Here are some other tips to protect your corporate or LLC veil: 

1. Maintain an active status for your business entity with the states you are authorized to do business in. This usually requires a simple filing and payment of an annual fee to the State. Failing to stay current with the State will cause your entity to become in-active or delinquent and the state will assess you additional penalty fees for not meeting your annual deadlines. Moreover, if the entity is dissolved by the state, your protection ends on that date.

2. Own your business assets (e.g. real estate) in the name of the entity and execute all contracts and legal documents in the name of the entity. This may require new deeds or updates to contracts. Do not sign personally. You are signing on behalf of the corporation or LLC with your proper title. 

3. Hold annual meetings and complete annual minutes. Plus, throughout the year as necessary. 

4. Create letterhead and business cards for each business operation and use them.
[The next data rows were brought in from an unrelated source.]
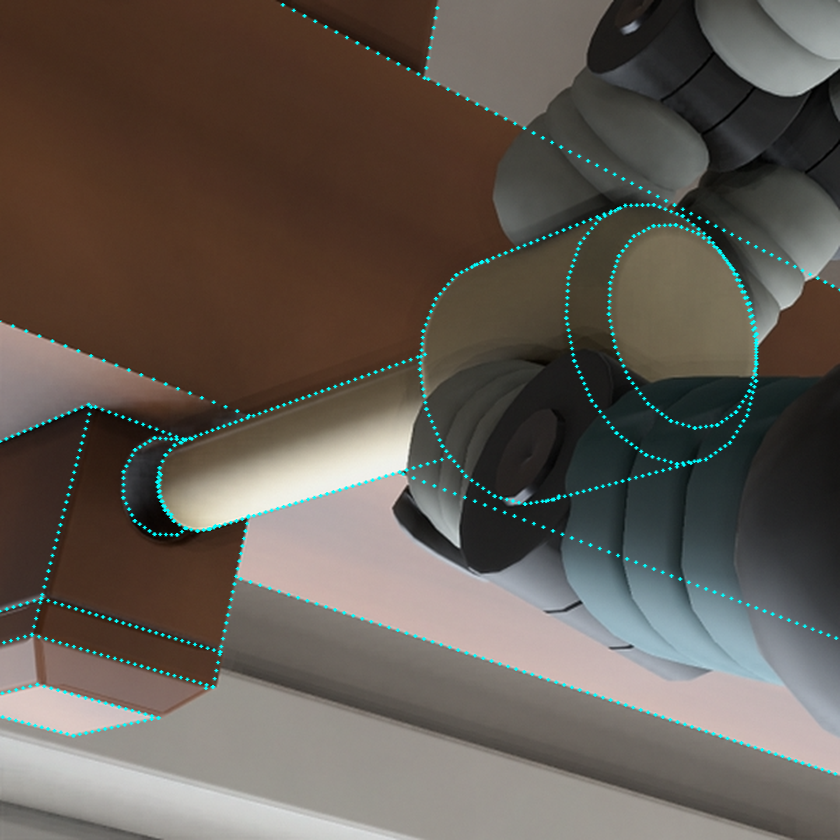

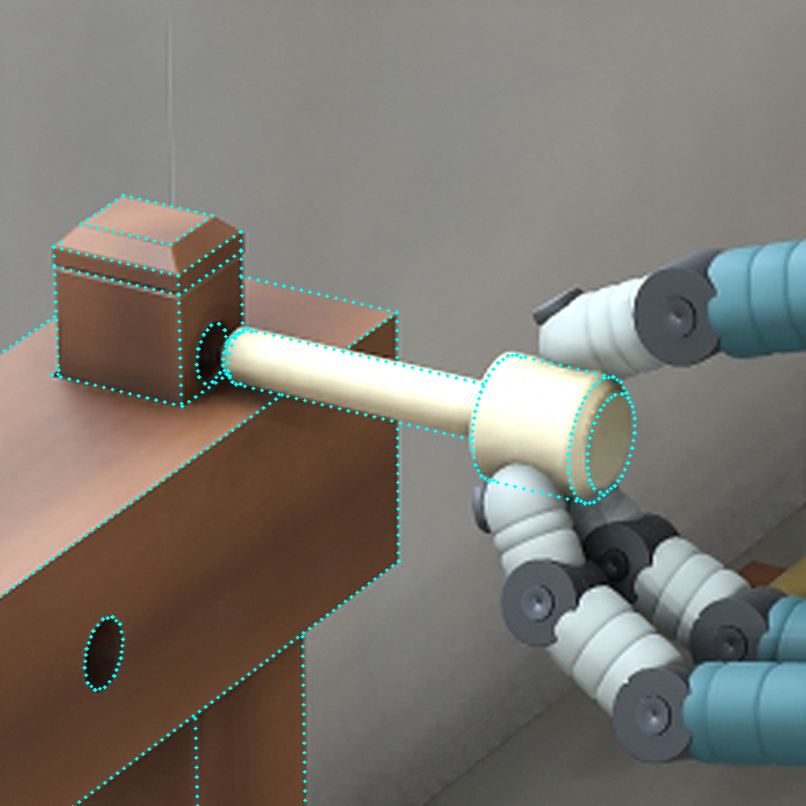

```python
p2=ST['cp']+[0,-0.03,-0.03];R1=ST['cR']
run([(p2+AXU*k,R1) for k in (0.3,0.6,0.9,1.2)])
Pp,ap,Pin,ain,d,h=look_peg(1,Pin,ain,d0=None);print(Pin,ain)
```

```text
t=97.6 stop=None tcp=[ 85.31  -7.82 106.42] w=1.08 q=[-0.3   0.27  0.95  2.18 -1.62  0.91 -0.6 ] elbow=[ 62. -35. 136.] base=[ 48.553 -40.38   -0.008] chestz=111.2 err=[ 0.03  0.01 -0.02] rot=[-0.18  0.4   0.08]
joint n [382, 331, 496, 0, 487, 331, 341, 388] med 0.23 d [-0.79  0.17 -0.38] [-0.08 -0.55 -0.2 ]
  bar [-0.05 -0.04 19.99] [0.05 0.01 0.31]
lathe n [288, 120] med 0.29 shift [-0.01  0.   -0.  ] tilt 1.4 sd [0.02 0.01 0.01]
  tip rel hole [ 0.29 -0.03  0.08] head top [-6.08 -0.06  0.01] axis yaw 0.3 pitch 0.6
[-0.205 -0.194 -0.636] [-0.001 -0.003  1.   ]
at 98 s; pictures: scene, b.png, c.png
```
You want it to be clear that you are acting on behalf of your company and not in an individual capacity.

5. Maintain a separate checking account for each company and don’t co-mingle business assets with personal assets. Using your personal account for business activities shows a complete disregard for the Corporate Veil since you are not treating the company as a separate entity from the business owner.

6. Receive business income in the name of the business and pay for business expenses out of the business bank account(s). 

7. Form a Nevada Corporation or LLC and foreign qualify or register in the state you are doing business. Nevada is the state of domicile. If your company is sued, it will most likely be in your home state. If the plaintiff (the person suing you) wants to go beyond the corporation (or LLC) and after you, the case will most likely go back to the state of domicile, which in this case is Nevada – where you get the most protection.

However, if you incorporate in a weaker state (without Nevada’s exceptional protections) and your veil is pierced… That’s right. You’re right back where you did not want to be. You can be held personally liable. You might lose the lawsuit – and you may lose your personal assets. 

Even if you have formed a Nevada corporation or LLC, we still strongly recommend you follow all the tips and steps to protect the entity veil. You do not want to give anyone any ammunition that it may be easier to pierce the entity veil and go after your personal assets.